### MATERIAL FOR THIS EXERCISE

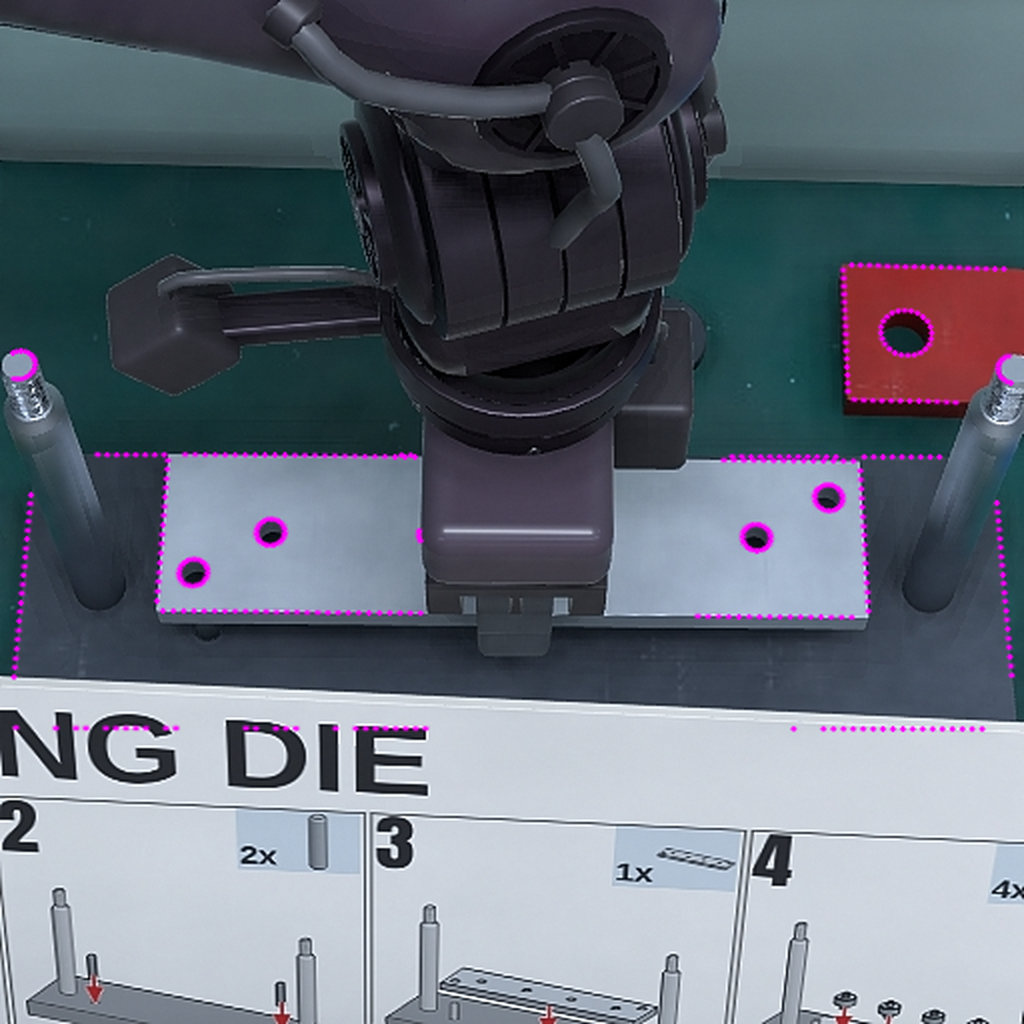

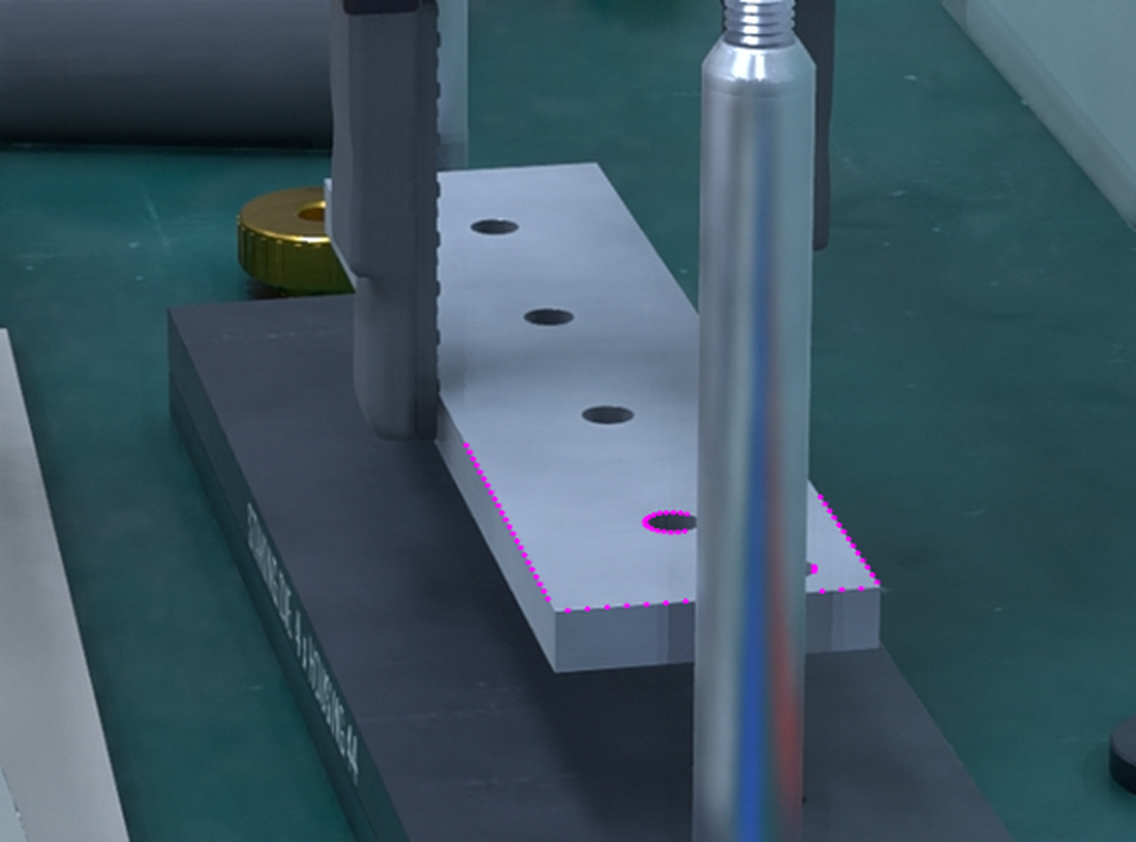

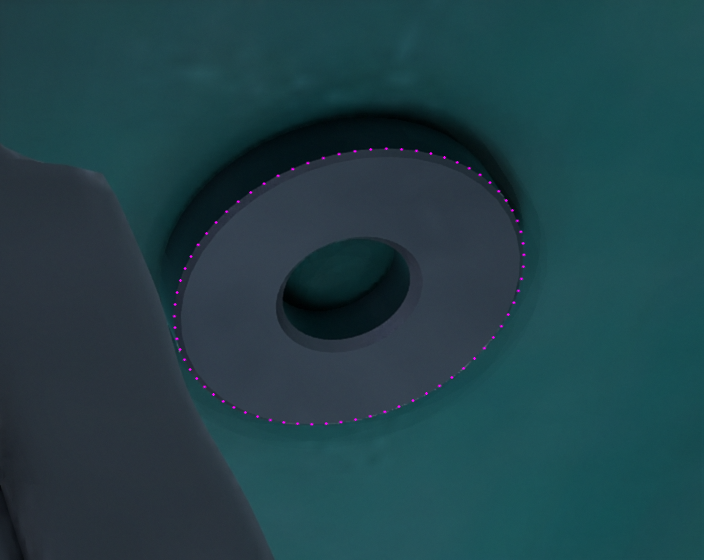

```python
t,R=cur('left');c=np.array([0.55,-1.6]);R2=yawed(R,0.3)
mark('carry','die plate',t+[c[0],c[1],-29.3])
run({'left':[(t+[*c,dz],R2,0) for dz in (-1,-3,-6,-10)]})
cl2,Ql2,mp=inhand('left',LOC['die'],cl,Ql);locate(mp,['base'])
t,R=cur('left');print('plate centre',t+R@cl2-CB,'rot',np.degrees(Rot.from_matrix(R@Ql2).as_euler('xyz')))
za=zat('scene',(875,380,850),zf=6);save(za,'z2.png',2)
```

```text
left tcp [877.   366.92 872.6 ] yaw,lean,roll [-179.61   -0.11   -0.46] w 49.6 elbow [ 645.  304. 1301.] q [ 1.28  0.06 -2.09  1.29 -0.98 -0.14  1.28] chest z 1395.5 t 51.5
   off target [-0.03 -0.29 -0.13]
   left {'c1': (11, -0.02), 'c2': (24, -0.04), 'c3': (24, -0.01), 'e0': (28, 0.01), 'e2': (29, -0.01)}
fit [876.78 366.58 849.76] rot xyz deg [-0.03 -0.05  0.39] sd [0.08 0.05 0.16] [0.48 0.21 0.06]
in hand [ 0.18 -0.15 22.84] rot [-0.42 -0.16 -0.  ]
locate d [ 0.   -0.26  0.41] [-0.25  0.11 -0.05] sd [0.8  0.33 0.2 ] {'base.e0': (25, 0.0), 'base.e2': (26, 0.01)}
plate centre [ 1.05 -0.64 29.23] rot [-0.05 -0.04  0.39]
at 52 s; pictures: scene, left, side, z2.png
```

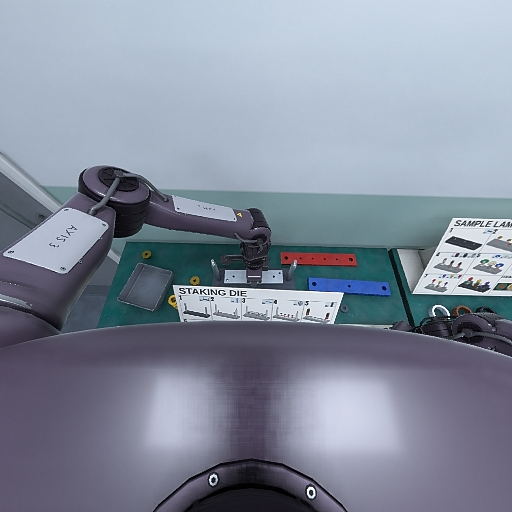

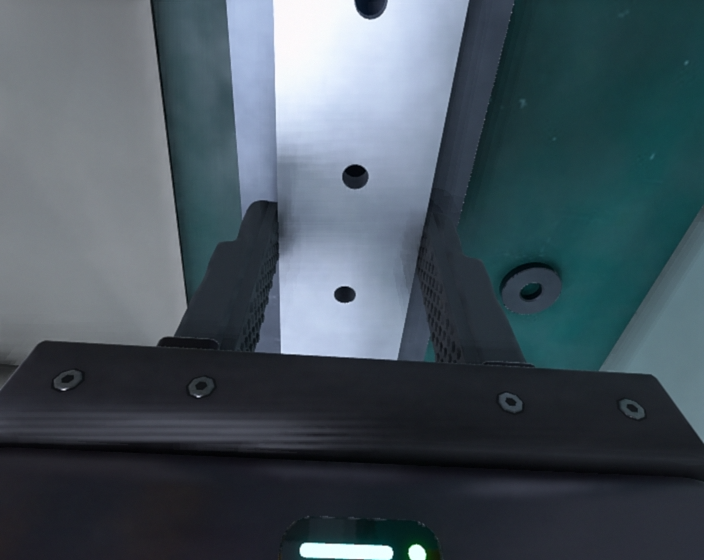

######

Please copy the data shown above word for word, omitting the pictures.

```python
t,R=cur('left');c=np.array([0.55,-1.6]);R2=yawed(R,0.3)
mark('carry','die plate',t+[c[0],c[1],-29.3])
run({'left':[(t+[*c,dz],R2,0) for dz in (-1,-3,-6,-10)]})
cl2,Ql2,mp=inhand('left',LOC['die'],cl,Ql);locate(mp,['base'])
t,R=cur('left');print('plate centre',t+R@cl2-CB,'rot',np.degrees(Rot.from_matrix(R@Ql2).as_euler('xyz')))
za=zat('scene',(875,380,850),zf=6);save(za,'z2.png',2)
```

```text
left tcp [877.   366.92 872.6 ] yaw,lean,roll [-179.61   -0.11   -0.46] w 49.6 elbow [ 645.  304. 1301.] q [ 1.28  0.06 -2.09  1.29 -0.98 -0.14  1.28] chest z 1395.5 t 51.5
   off target [-0.03 -0.29 -0.13]
   left {'c1': (11, -0.02), 'c2': (24, -0.04), 'c3': (24, -0.01), 'e0': (28, 0.01), 'e2': (29, -0.01)}
fit [876.78 366.58 849.76] rot xyz deg [-0.03 -0.05  0.39] sd [0.08 0.05 0.16] [0.48 0.21 0.06]
in hand [ 0.18 -0.15 22.84] rot [-0.42 -0.16 -0.  ]
locate d [ 0.   -0.26  0.41] [-0.25  0.11 -0.05] sd [0.8  0.33 0.2 ] {'base.e0': (25, 0.0), 'base.e2': (26, 0.01)}
plate centre [ 1.05 -0.64 29.23] rot [-0.05 -0.04  0.39]
at 52 s; pictures: scene, left, side, z2.png
```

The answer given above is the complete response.